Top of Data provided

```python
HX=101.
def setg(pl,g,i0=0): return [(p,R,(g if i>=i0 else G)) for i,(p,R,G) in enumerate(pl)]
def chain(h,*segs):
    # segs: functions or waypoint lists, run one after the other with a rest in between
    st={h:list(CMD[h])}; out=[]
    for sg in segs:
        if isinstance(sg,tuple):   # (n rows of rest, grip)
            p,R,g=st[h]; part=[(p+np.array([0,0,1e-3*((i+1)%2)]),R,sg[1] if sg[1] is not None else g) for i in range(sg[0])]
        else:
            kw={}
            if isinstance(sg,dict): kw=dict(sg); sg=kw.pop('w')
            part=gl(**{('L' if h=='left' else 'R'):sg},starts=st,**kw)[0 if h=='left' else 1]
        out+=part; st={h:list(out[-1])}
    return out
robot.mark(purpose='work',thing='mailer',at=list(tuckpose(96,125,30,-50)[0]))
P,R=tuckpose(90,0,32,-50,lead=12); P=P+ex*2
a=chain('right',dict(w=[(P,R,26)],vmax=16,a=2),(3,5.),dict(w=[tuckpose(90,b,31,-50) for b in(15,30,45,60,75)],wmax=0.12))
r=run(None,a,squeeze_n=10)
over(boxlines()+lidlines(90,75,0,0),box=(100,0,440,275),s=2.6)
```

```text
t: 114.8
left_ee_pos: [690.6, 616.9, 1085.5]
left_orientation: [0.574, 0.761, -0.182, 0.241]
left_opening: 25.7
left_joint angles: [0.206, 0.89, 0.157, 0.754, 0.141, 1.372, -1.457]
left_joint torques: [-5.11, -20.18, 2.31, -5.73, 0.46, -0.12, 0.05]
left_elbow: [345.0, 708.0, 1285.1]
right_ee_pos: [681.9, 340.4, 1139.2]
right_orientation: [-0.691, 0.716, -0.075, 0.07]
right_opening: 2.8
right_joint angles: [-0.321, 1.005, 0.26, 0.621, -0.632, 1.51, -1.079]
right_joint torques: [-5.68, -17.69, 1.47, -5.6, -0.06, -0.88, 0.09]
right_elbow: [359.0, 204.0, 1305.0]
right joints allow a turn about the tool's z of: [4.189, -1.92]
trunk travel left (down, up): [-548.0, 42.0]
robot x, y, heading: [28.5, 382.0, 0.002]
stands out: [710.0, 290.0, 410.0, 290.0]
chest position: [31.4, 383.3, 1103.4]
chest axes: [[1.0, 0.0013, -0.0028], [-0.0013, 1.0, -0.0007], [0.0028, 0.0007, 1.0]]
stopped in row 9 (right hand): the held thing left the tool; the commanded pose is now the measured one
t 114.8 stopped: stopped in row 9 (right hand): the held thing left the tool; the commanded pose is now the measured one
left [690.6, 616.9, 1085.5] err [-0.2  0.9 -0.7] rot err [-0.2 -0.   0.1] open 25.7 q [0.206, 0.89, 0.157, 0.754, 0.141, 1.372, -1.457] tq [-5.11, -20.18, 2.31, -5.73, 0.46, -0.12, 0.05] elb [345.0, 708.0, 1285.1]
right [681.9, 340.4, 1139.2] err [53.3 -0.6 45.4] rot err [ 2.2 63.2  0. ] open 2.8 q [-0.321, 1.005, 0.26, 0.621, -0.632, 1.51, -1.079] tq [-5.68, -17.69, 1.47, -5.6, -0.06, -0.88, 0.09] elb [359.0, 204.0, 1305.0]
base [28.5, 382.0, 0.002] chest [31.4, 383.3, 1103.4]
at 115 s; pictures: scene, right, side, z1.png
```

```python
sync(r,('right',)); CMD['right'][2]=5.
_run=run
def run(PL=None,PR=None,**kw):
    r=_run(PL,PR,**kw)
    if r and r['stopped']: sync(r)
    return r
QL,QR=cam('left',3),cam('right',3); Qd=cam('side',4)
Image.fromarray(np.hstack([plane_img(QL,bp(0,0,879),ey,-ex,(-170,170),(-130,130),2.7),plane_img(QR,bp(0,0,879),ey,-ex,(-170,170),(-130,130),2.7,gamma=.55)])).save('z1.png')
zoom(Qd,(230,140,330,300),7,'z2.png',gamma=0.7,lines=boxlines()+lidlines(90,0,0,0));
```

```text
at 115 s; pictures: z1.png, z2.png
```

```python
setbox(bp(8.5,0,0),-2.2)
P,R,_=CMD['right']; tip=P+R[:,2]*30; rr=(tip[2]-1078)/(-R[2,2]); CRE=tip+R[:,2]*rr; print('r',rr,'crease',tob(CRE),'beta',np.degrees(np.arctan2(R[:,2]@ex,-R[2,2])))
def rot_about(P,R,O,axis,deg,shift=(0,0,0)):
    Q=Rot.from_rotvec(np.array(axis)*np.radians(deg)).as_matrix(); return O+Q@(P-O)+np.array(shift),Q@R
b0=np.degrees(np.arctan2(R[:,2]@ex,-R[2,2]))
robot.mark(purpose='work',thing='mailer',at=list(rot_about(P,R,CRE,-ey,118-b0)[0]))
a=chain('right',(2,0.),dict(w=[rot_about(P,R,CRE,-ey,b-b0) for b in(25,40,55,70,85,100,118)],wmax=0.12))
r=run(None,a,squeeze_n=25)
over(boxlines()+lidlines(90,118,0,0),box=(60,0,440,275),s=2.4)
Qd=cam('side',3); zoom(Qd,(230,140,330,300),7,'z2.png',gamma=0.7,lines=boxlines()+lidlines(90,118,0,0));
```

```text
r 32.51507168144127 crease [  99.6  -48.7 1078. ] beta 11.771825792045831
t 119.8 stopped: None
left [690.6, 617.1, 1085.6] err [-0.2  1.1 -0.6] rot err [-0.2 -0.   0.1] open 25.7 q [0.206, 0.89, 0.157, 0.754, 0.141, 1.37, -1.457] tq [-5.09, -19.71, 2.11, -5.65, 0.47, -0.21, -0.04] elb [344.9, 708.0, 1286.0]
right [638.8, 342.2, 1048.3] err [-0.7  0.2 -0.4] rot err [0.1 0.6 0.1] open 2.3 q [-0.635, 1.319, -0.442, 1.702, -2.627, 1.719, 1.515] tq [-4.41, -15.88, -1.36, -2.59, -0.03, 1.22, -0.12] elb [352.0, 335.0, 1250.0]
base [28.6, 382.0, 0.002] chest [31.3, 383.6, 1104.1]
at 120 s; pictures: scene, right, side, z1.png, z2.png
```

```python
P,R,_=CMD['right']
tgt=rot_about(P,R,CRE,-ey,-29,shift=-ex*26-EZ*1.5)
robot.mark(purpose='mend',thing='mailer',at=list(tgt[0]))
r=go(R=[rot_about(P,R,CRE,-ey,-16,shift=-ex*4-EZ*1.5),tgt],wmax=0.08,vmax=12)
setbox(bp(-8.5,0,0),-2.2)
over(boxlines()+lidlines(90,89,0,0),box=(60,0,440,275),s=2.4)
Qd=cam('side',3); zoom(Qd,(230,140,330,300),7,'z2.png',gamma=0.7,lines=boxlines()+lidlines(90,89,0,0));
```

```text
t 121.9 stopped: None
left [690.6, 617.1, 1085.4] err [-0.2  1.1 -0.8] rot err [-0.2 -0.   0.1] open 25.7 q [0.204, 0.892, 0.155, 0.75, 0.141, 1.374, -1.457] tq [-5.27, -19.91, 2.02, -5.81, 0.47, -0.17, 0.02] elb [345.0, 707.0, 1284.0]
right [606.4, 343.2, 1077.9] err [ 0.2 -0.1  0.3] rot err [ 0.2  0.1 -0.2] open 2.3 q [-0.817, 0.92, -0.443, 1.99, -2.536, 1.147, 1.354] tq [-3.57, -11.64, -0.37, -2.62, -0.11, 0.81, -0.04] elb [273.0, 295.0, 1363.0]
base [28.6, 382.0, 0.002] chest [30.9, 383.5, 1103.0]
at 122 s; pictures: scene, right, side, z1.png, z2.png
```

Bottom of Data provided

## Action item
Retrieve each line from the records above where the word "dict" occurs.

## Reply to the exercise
            if isinstance(sg,dict): kw=dict(sg); sg=kw.pop('w')
a=chain('right',dict(w=[(P,R,26)],vmax=16,a=2),(3,5.),dict(w=[tuckpose(90,b,31,-50) for b in(15,30,45,60,75)],wmax=0.12))
a=chain('right',(2,0.),dict(w=[rot_about(P,R,CRE,-ey,b-b0) for b in(25,40,55,70,85,100,118)],wmax=0.12))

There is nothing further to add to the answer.